‘Api okkoma rajavaru!’(we are all kinds) the lovely claim in Victor Ratnayake’s popular song doesn’t really materialize fully on the ground. There are times when people fill bigger than they are but life has a way of deflating ego, downsizing imagination and cutting down to real size. We are kings (and queens), all of us citizens, come election time. We are treated like royalty and are even referred to in such terms, but all that ends the moment the polls close.
Thereafter those who've barely stopped themselves from using the ‘Your Majesty’ on
all and sundry focus on whether or not they got enough preferential votes from
us kings and queens. Then the party
leaders enter the ring. Horse trading is
the name of the game. A president, chief
minister or chairman of a local government authority is crowned and we go back
to our ordinary lives of royalty-serving and suffering royal dictates.
The entreating is done and we are not part of the
caravan. That’s the bottom line.
So where do we the people go from here? Many can and will go on bended knee to the
elected.
That’s part of the story. What of the next election though? Do we want it to be yet another circus of
wide-grinned crowning and saluting all the way to the polling booth and a
hot-potato drop thereafter? Do we have a
choice?
There is democracy and democracy. There are the frills and
the substance, or rather the lack of substance.

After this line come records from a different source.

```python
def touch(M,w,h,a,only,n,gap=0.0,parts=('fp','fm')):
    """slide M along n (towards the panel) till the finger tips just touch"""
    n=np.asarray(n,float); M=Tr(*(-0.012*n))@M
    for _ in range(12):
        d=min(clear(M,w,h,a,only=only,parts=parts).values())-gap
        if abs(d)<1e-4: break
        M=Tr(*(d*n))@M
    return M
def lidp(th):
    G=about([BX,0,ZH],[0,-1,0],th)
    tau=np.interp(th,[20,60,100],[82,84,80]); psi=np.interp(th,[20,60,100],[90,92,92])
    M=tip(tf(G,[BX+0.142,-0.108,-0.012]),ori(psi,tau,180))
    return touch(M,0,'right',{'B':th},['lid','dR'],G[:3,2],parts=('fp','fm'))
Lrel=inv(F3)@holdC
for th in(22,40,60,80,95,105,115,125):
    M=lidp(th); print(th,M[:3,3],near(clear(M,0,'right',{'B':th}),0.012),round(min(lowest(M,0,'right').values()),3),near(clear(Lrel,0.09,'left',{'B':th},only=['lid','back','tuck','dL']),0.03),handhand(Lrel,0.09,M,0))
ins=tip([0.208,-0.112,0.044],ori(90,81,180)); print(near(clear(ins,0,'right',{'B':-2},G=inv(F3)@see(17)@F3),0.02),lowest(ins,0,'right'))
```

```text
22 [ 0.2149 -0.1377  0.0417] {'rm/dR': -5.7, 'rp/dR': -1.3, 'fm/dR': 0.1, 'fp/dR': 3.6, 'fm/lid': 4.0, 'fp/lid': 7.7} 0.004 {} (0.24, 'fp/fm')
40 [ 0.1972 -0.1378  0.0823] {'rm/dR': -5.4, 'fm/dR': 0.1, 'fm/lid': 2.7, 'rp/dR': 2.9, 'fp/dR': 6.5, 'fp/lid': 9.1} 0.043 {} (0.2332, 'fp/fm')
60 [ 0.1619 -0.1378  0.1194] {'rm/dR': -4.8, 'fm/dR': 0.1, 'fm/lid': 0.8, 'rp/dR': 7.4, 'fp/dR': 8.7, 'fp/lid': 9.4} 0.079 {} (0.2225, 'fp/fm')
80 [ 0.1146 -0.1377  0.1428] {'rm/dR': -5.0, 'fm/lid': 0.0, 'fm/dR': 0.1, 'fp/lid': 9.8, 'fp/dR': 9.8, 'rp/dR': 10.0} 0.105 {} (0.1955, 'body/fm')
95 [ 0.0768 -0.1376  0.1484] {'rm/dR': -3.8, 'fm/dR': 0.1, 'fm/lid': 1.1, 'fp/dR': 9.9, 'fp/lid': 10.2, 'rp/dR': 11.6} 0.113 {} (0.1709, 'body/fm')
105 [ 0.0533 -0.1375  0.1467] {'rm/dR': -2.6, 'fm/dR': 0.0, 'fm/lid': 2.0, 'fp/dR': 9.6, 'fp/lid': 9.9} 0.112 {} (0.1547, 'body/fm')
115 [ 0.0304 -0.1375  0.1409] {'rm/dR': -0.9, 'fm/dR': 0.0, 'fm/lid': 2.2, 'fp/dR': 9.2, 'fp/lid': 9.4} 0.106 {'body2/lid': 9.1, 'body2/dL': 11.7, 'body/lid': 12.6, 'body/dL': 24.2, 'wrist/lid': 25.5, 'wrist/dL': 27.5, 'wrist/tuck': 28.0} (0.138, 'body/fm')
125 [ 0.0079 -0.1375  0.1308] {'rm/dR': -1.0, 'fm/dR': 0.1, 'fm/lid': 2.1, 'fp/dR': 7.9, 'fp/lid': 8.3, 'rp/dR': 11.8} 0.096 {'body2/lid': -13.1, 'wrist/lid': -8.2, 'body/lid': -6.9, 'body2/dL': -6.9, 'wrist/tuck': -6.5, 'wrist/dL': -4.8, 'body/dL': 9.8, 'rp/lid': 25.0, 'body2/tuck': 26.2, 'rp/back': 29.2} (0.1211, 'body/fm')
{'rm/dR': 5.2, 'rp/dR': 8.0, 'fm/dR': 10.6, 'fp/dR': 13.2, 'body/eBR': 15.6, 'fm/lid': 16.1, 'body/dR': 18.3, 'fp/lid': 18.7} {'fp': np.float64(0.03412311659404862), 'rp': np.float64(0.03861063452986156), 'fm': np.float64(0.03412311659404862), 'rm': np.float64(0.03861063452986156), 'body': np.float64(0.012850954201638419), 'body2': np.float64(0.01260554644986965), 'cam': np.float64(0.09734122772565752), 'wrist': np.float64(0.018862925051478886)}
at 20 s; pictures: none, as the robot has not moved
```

Elections are exercises where we go to the polling stations
periodically, spend some seconds before a ballot box and mark a cross against
the name of preferred candidate. Who is
the ‘preferred candidate’? More often
than not, a crook or a thug or both. We
pick individuals who have invested bucks to obtain political office and who for
this reason will have to recover investment and hopefully obtain a surplus
before the next election comes around.
We do elect decent people, now and then, but they are a
rarity. We leave aside these
considerations and take refuge in things such as caste, party loyalty, ethnic
identity or religion. People, after all,
need to feel good even when they do meaningless things.
Should we not vote, then?
No, we should. The problem is
perhaps that we believe electoral politics begin when parliaments or councils are
dissolved and end with the announcement of results. The true work of the responsible and
politically inclined citizen ought to happen in the long period on either side
of these two political moments.
First, vigilance. We
can’t elect and then forget about the elected until the next election. We have to keep notes. We have to make the
notes public. We have to keep them on
their toes. We are citizens and voters
and by virtue of these we are also consumers of services the elected
facilitate. If they don’t deliver, we
have to call them out. If they dish out
rubbish, we must complain. Loudly.
We must blackball, individually and collectively, those who
step out of line. If we look the other
way because the incompetent or rule-twister is a party man or relative, or
because he/she has ‘compensated’ by personal favor or repaired a road, then we
are complicit in the larger politics of politician besting citizen. We lose the right to complain.
It all boils down to our sense of dignity and what kind of self-respect
we have. If there comes a day when each
and every elected official has to spend 24/7 watched by the citizens, we would
get better governance, I submit. Sure,
we have better things to do or at least more important things to do. That’s why it has to be a collective
effort. Like neighborhood crime watch
exercises.
The question is, do we really want our politicians to be
clean, or are we happy with soiled representatives?